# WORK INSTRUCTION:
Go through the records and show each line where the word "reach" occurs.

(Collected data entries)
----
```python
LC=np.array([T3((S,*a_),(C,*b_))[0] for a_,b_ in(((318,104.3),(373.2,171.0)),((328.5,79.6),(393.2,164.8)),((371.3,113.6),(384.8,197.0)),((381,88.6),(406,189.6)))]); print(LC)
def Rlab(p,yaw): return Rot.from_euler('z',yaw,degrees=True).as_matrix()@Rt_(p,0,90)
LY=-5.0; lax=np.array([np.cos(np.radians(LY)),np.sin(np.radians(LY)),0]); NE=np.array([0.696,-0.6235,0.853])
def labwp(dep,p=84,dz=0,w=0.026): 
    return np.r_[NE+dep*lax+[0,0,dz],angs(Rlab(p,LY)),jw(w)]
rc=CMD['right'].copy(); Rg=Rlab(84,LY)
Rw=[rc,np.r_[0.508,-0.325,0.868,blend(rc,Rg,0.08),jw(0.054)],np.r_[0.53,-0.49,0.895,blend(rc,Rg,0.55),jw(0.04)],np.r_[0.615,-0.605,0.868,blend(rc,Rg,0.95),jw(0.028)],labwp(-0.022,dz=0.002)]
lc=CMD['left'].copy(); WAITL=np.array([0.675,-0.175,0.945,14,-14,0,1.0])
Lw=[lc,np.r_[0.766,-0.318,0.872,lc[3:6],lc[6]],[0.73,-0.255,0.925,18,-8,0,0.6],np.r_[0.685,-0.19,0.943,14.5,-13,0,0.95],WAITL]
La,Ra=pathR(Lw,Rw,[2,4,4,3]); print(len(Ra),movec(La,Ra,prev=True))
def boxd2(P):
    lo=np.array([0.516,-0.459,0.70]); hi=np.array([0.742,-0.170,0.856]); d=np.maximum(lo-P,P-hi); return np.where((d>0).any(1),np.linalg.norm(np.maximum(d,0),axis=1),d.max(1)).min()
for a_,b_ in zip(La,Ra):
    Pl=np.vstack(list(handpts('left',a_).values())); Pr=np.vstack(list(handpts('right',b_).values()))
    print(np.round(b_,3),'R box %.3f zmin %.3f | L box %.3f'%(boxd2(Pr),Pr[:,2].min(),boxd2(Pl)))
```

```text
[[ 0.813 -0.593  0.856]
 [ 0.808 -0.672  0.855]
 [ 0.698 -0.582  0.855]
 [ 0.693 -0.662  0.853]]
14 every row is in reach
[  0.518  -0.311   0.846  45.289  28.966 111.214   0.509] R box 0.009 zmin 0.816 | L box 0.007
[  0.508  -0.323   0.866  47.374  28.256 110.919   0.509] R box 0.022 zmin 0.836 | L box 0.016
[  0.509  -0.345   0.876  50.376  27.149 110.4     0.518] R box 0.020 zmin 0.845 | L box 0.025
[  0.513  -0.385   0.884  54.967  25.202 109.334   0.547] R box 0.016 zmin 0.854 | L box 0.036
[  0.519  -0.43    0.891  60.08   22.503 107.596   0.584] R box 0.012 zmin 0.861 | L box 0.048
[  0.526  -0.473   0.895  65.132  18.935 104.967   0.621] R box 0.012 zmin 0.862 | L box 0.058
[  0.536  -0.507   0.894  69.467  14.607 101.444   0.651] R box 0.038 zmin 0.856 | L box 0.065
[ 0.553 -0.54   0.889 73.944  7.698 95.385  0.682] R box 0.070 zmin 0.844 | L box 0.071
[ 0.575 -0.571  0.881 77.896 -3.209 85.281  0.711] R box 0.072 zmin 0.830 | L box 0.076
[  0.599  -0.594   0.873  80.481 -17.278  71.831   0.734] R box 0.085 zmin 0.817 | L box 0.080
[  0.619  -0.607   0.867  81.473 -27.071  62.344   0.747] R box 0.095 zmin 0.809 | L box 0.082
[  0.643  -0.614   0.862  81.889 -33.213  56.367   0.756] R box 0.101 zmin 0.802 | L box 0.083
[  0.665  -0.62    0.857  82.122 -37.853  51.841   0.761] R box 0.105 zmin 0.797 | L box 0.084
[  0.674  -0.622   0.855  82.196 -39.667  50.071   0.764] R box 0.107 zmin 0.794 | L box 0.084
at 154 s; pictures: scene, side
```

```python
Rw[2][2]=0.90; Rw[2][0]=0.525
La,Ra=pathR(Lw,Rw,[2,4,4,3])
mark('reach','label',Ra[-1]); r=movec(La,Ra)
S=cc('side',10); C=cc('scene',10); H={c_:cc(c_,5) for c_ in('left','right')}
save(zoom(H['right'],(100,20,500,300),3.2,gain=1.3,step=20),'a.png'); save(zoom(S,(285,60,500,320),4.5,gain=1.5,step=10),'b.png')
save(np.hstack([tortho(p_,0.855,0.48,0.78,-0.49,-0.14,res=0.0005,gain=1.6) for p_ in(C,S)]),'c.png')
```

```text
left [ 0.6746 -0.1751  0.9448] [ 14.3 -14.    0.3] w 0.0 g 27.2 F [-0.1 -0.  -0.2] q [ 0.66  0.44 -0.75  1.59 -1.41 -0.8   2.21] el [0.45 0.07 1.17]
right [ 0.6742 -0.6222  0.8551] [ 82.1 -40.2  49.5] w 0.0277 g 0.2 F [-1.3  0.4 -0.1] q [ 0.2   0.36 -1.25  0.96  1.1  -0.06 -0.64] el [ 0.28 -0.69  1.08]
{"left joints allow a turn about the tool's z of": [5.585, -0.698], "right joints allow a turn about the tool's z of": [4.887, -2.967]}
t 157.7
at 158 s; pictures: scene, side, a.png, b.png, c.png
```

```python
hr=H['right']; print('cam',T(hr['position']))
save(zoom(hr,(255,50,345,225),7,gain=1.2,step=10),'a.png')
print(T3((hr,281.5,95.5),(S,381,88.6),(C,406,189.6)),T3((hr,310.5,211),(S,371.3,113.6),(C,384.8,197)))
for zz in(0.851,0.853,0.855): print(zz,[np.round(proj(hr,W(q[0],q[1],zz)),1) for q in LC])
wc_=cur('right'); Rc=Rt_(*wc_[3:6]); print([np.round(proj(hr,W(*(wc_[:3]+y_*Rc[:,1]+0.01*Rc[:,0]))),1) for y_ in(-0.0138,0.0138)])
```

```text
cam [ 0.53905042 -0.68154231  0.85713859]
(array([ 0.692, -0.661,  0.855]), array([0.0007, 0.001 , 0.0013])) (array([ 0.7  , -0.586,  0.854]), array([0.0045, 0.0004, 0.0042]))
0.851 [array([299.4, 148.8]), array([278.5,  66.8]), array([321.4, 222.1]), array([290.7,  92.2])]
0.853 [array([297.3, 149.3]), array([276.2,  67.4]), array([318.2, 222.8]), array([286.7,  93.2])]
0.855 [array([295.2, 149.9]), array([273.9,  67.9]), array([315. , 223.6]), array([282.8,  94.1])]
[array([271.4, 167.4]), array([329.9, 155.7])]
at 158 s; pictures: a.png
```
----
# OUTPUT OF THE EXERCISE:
14 every row is in reach
mark('reach','label',Ra[-1]); r=movec(La,Ra)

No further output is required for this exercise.